В 1930 году молодой Йозеф Менгеле, трудолюбивый и приветливый врач, на собрании в Мюнхене узнал об идеологии расизма. Эта теория облекла в слова его мировоззрение. Он считал себя сторонником левых взглядов, поскольку дискурс ему импонировал и соответствовал натурфилософии, к которой стремился Менгеле. Наука давала ему пищу для воображения и поводы для социального взаимодействия. Молодой врач все больше размышлял о праве на уничтожение тех, чья жизнь не представляет ценности, но дорого обходится и мешает дать хорошее образование добропорядочной молодежи. Как раз этот принцип и объясняет необходимость устранения 300 000 душевнобольных, чье бессмысленное существование слишком дорогое.

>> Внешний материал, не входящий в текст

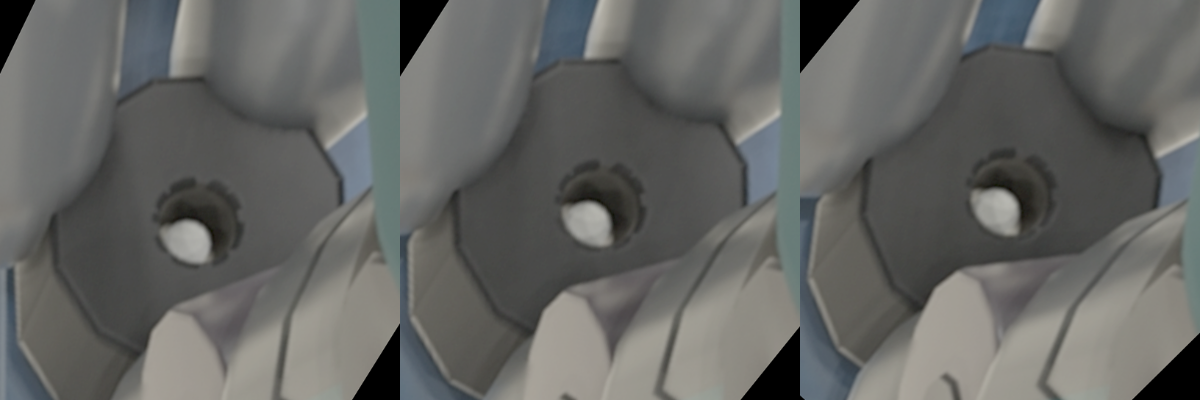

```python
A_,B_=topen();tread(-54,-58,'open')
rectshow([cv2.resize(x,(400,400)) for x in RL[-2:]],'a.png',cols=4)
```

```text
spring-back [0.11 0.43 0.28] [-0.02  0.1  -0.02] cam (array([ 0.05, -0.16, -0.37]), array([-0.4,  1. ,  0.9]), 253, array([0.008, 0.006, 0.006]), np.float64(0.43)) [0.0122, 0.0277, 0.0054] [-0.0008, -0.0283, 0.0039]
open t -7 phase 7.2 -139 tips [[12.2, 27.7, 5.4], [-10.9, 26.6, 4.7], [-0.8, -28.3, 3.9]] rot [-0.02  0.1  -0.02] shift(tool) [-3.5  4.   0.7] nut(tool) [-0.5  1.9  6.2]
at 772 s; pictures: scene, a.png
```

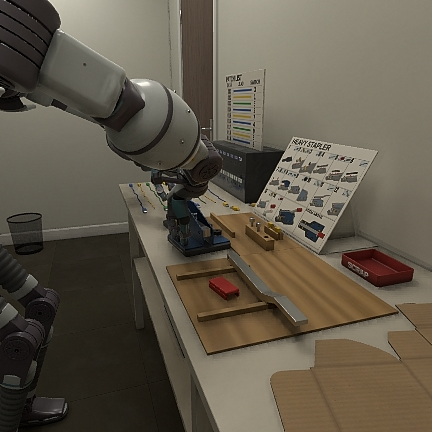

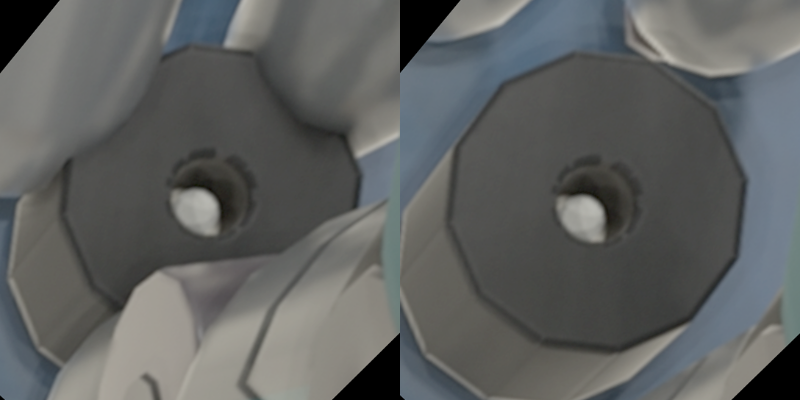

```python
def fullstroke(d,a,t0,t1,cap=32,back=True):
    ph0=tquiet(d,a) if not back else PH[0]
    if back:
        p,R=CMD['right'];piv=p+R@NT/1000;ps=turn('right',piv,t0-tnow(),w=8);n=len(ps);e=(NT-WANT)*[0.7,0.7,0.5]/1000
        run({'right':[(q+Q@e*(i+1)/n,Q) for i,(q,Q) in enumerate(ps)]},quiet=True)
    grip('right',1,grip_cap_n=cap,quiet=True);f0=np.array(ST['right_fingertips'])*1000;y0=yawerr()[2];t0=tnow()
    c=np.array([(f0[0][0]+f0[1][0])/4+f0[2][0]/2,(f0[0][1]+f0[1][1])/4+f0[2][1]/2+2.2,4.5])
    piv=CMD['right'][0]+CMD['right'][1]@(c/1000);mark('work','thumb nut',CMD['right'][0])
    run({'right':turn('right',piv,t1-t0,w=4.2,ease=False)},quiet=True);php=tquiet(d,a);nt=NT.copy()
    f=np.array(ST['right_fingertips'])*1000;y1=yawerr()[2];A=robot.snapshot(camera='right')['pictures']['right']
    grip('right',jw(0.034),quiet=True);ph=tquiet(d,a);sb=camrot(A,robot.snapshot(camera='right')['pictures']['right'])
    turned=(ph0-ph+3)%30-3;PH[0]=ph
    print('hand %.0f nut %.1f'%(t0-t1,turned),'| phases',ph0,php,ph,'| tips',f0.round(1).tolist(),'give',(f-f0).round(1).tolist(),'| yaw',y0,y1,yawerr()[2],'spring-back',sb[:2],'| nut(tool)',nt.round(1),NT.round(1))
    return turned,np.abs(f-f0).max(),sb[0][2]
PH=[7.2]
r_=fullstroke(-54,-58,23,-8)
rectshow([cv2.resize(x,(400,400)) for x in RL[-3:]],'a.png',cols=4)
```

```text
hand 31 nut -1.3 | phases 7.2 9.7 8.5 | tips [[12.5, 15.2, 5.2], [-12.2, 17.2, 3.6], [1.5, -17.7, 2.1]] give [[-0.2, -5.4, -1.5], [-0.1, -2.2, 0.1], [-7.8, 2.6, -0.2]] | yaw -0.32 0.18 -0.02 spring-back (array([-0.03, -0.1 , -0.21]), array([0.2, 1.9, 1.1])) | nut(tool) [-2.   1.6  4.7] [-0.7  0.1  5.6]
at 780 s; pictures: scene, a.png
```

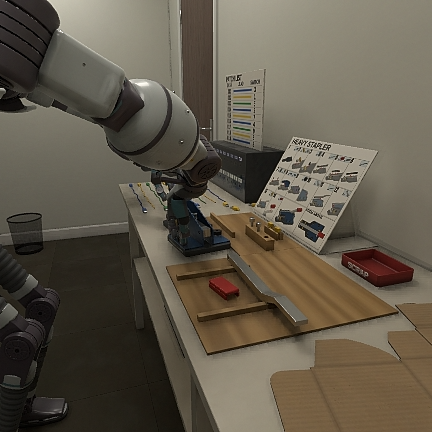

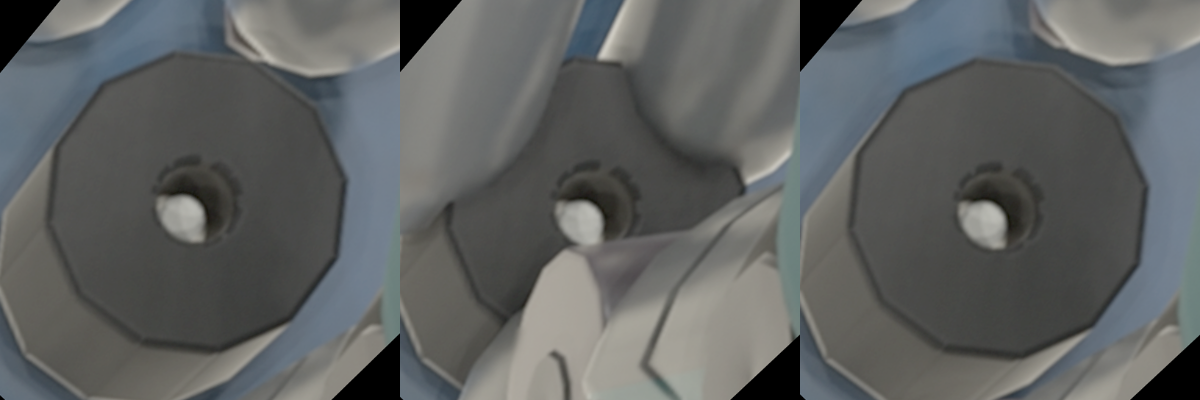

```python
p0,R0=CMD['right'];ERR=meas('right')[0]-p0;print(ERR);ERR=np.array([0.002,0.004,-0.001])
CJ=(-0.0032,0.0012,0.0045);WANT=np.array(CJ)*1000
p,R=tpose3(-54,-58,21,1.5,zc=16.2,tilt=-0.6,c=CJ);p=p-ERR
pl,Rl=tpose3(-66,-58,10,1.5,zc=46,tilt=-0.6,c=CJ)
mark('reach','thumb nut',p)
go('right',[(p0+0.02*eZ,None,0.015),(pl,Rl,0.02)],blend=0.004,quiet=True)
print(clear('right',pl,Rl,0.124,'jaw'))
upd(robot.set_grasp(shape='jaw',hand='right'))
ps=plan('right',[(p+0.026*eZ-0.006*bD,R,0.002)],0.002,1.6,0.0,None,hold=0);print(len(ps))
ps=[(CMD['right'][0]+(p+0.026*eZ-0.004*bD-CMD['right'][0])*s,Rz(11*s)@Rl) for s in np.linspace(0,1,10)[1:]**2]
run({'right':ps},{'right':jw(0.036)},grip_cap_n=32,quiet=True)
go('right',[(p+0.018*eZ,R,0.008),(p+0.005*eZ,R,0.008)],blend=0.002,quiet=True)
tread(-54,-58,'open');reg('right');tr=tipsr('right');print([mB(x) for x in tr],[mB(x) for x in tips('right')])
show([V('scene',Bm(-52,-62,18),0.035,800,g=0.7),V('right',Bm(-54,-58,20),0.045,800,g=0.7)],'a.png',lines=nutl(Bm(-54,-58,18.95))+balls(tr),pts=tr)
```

Среди молодых врачей, увлеченных антропологией как научным подходом к изучению человека с точки зрения его биологических, социальных и культурных функций, был и Фрейд. На момент своего рождения в 1856 году в моравском Фрайберге Зигисмунд Шломо Фрейд не был австрийцем. В те времена в результате политических событий двигались границы, и у многих в Центральной Европе менялось подданство.
Фрейд рос в семье с перепутанными родственными связями. Зигисмунд лишь примерно знал, что его семья вела происхождение от немецких, литовских и галицких евреев. «На развитие его эмоциональной сферы должно было повлиять… сложное родство внутри семьи». В то время запутанные родственные связи были обычным делом: средняя продолжительность жизни у женщин не превышала 40 лет, а каждый второй ребенок умирал в первые годы жизни. Часто вдовцы женились снова, как и поступил отец Зигисмунда.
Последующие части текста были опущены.